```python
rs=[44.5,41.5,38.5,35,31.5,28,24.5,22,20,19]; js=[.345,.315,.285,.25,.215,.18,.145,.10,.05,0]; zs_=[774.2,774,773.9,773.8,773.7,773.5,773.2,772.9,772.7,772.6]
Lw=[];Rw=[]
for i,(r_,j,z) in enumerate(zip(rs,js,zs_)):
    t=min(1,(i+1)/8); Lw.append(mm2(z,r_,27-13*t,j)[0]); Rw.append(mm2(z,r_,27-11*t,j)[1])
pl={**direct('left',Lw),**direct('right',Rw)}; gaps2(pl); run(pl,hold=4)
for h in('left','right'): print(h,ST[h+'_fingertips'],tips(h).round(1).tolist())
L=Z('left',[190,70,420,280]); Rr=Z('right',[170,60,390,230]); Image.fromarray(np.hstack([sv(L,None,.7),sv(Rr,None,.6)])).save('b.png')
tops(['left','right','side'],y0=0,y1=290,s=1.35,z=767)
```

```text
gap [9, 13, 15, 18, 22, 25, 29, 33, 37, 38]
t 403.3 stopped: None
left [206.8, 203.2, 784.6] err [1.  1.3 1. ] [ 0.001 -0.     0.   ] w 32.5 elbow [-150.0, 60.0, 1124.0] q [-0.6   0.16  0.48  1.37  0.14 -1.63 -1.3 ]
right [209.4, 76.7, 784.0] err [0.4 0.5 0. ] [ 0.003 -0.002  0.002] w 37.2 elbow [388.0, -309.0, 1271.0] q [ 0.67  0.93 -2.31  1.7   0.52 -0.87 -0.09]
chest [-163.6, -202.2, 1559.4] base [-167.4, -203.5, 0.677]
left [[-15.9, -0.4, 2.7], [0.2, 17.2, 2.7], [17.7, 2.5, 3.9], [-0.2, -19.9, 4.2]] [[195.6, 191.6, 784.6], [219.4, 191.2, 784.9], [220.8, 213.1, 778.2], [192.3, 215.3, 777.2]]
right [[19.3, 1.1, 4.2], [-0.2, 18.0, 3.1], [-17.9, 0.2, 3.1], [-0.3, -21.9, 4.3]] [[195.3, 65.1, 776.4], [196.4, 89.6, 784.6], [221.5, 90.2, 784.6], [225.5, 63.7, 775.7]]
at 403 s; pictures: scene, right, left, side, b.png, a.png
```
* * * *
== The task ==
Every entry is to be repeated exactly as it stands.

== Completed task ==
```python
rs=[44.5,41.5,38.5,35,31.5,28,24.5,22,20,19]; js=[.345,.315,.285,.25,.215,.18,.145,.10,.05,0]; zs_=[774.2,774,773.9,773.8,773.7,773.5,773.2,772.9,772.7,772.6]
Lw=[];Rw=[]
for i,(r_,j,z) in enumerate(zip(rs,js,zs_)):
    t=min(1,(i+1)/8); Lw.append(mm2(z,r_,27-13*t,j)[0]); Rw.append(mm2(z,r_,27-11*t,j)[1])
pl={**direct('left',Lw),**direct('right',Rw)}; gaps2(pl); run(pl,hold=4)
for h in('left','right'): print(h,ST[h+'_fingertips'],tips(h).round(1).tolist())
L=Z('left',[190,70,420,280]); Rr=Z('right',[170,60,390,230]); Image.fromarray(np.hstack([sv(L,None,.7),sv(Rr,None,.6)])).save('b.png')
tops(['left','right','side'],y0=0,y1=290,s=1.35,z=767)
```

```text
gap [9, 13, 15, 18, 22, 25, 29, 33, 37, 38]
t 403.3 stopped: None
left [206.8, 203.2, 784.6] err [1.  1.3 1. ] [ 0.001 -0.     0.   ] w 32.5 elbow [-150.0, 60.0, 1124.0] q [-0.6   0.16  0.48  1.37  0.14 -1.63 -1.3 ]
right [209.4, 76.7, 784.0] err [0.4 0.5 0. ] [ 0.003 -0.002  0.002] w 37.2 elbow [388.0, -309.0, 1271.0] q [ 0.67  0.93 -2.31  1.7   0.52 -0.87 -0.09]
chest [-163.6, -202.2, 1559.4] base [-167.4, -203.5, 0.677]
left [[-15.9, -0.4, 2.7], [0.2, 17.2, 2.7], [17.7, 2.5, 3.9], [-0.2, -19.9, 4.2]] [[195.6, 191.6, 784.6], [219.4, 191.2, 784.9], [220.8, 213.1, 778.2], [192.3, 215.3, 777.2]]
right [[19.3, 1.1, 4.2], [-0.2, 18.0, 3.1], [-17.9, 0.2, 3.1], [-0.3, -21.9, 4.3]] [[195.3, 65.1, 776.4], [196.4, 89.6, 784.6], [221.5, 90.2, 784.6], [225.5, 63.7, 775.7]]
at 403 s; pictures: scene, right, left, side, b.png, a.png
```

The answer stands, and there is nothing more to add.